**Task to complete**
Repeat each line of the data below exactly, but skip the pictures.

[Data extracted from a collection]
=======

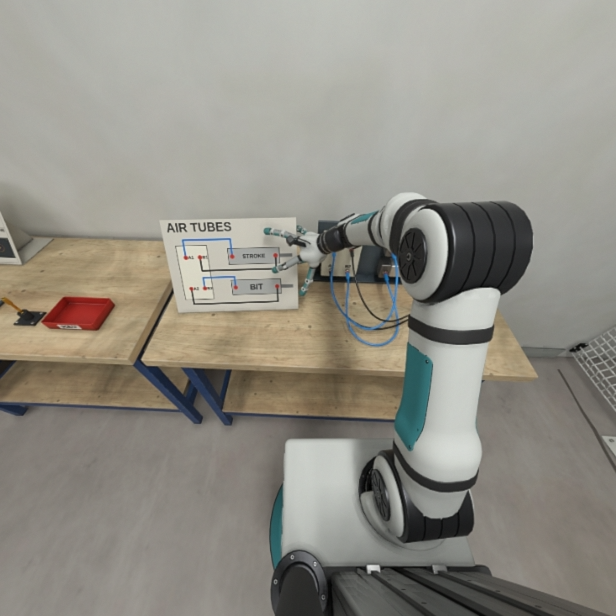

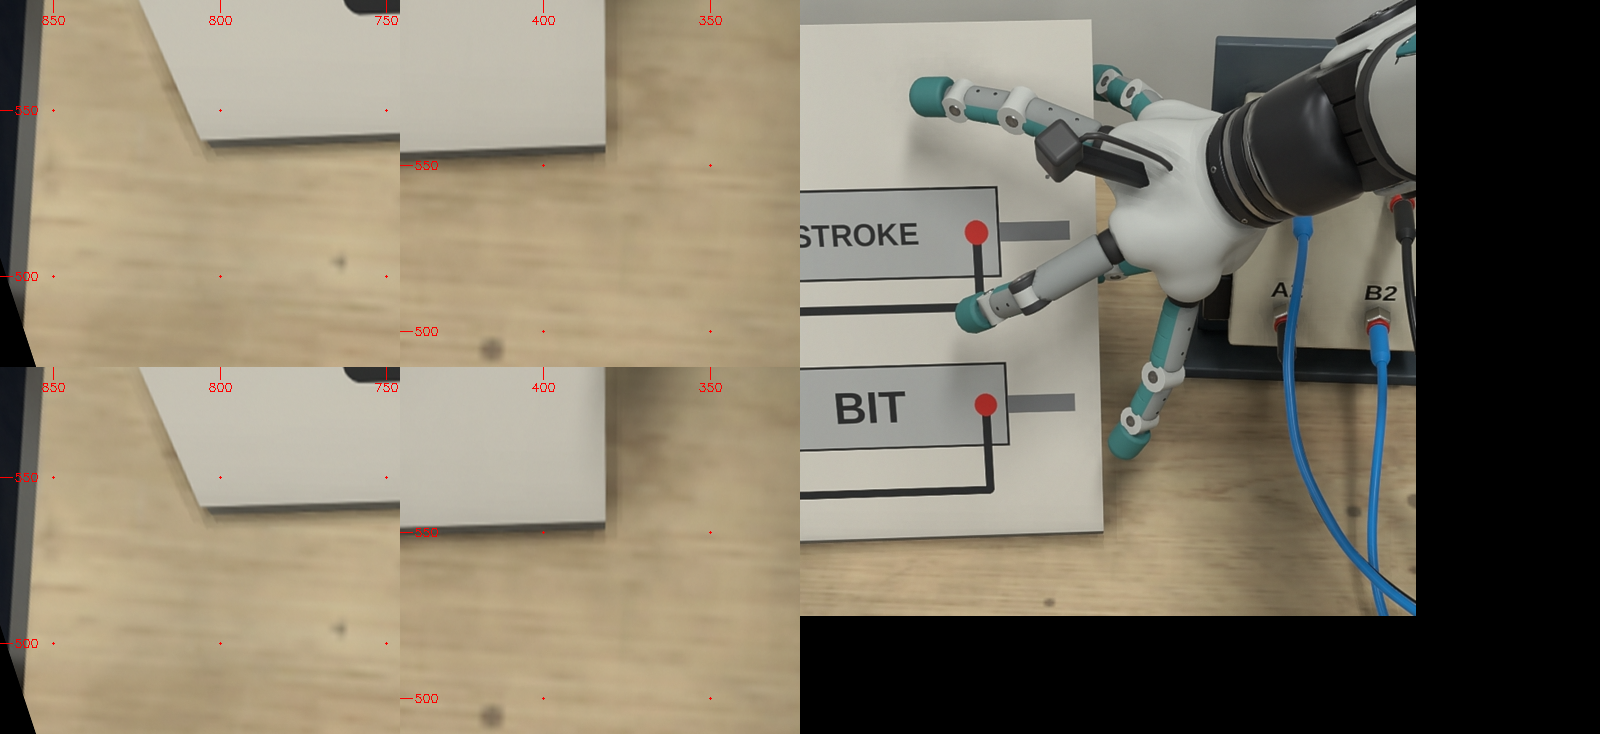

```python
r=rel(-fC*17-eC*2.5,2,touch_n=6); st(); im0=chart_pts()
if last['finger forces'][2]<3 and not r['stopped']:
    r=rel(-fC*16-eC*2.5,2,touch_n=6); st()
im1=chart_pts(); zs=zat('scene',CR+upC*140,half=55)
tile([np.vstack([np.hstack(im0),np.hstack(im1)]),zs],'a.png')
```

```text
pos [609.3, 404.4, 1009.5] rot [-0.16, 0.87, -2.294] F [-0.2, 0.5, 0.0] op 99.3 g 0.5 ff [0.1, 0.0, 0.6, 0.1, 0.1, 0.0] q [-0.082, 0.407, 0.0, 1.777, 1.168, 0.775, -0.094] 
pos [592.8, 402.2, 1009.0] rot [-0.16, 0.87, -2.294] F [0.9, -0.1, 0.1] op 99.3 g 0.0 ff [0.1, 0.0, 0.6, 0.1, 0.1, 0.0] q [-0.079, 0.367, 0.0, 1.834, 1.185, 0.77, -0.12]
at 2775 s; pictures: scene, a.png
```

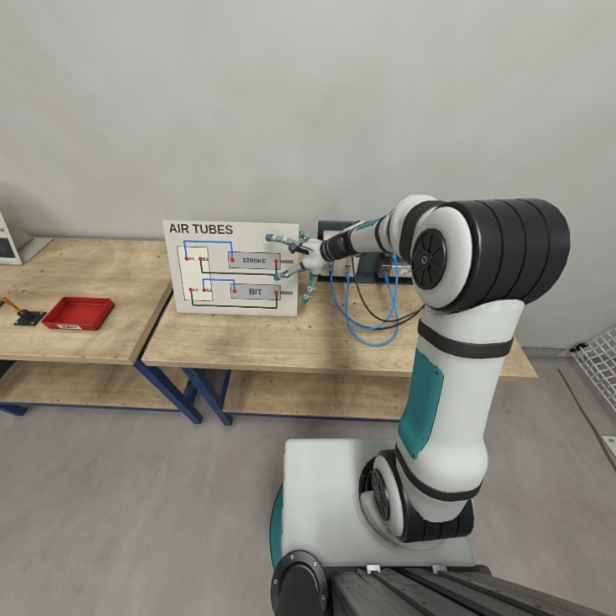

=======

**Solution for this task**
```python
r=rel(-fC*17-eC*2.5,2,touch_n=6); st(); im0=chart_pts()
if last['finger forces'][2]<3 and not r['stopped']:
    r=rel(-fC*16-eC*2.5,2,touch_n=6); st()
im1=chart_pts(); zs=zat('scene',CR+upC*140,half=55)
tile([np.vstack([np.hstack(im0),np.hstack(im1)]),zs],'a.png')
```

```text
pos [609.3, 404.4, 1009.5] rot [-0.16, 0.87, -2.294] F [-0.2, 0.5, 0.0] op 99.3 g 0.5 ff [0.1, 0.0, 0.6, 0.1, 0.1, 0.0] q [-0.082, 0.407, 0.0, 1.777, 1.168, 0.775, -0.094] 
pos [592.8, 402.2, 1009.0] rot [-0.16, 0.87, -2.294] F [0.9, -0.1, 0.1] op 99.3 g 0.0 ff [0.1, 0.0, 0.6, 0.1, 0.1, 0.0] q [-0.079, 0.367, 0.0, 1.834, 1.185, 0.77, -0.12]
at 2775 s; pictures: scene, a.png
```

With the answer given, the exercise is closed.